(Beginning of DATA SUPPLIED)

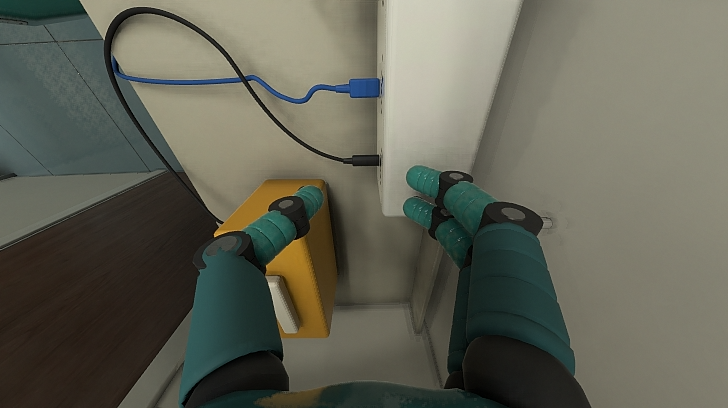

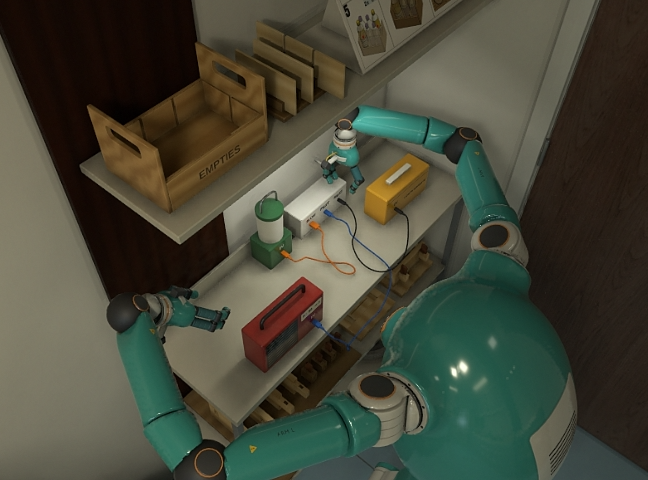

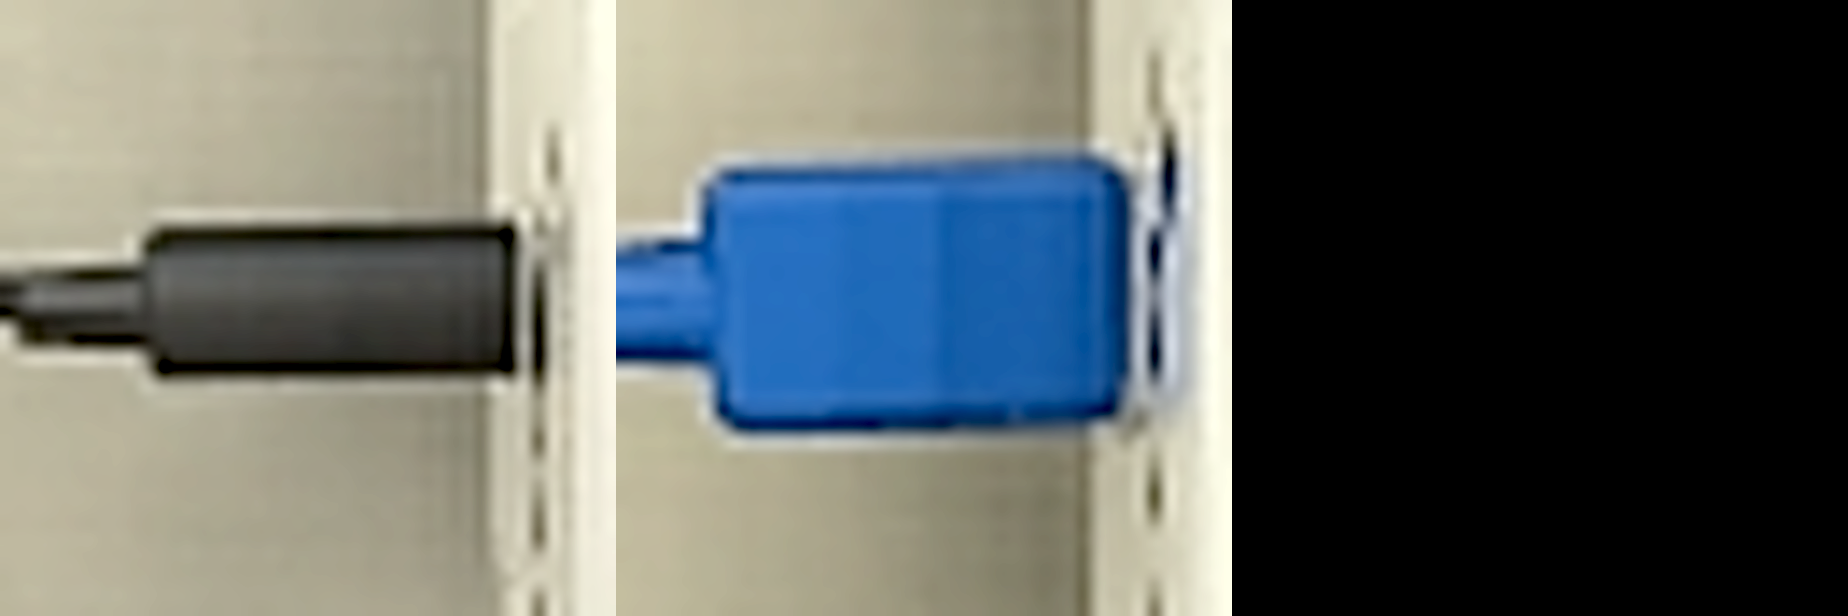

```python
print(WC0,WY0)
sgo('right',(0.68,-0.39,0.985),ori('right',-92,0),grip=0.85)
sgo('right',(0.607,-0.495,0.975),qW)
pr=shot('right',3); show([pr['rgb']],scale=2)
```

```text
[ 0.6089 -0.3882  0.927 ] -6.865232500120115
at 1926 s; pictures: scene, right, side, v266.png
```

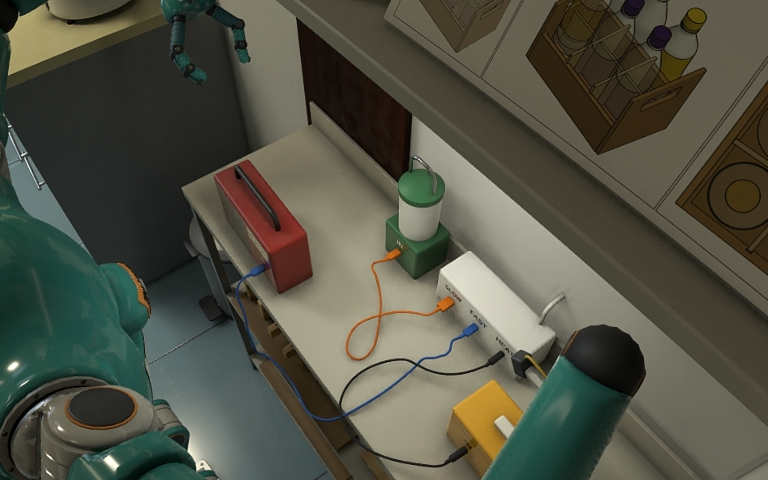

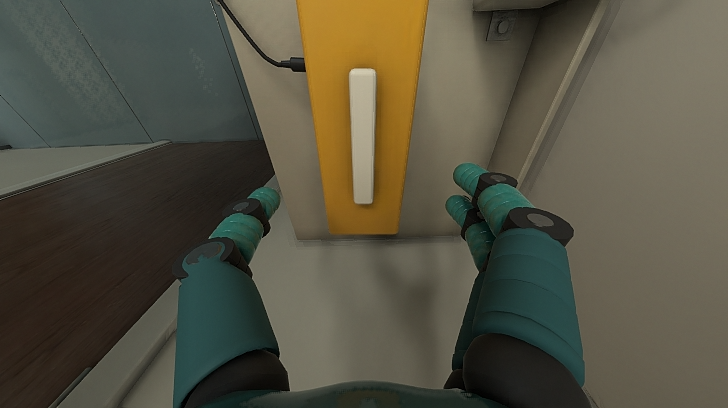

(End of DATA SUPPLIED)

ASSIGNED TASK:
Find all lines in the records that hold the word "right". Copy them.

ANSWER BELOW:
sgo('right',(0.68,-0.39,0.985),ori('right',-92,0),grip=0.85)
sgo('right',(0.607,-0.495,0.975),qW)
pr=shot('right',3); show([pr['rgb']],scale=2)
at 1926 s; pictures: scene, right, side, v266.png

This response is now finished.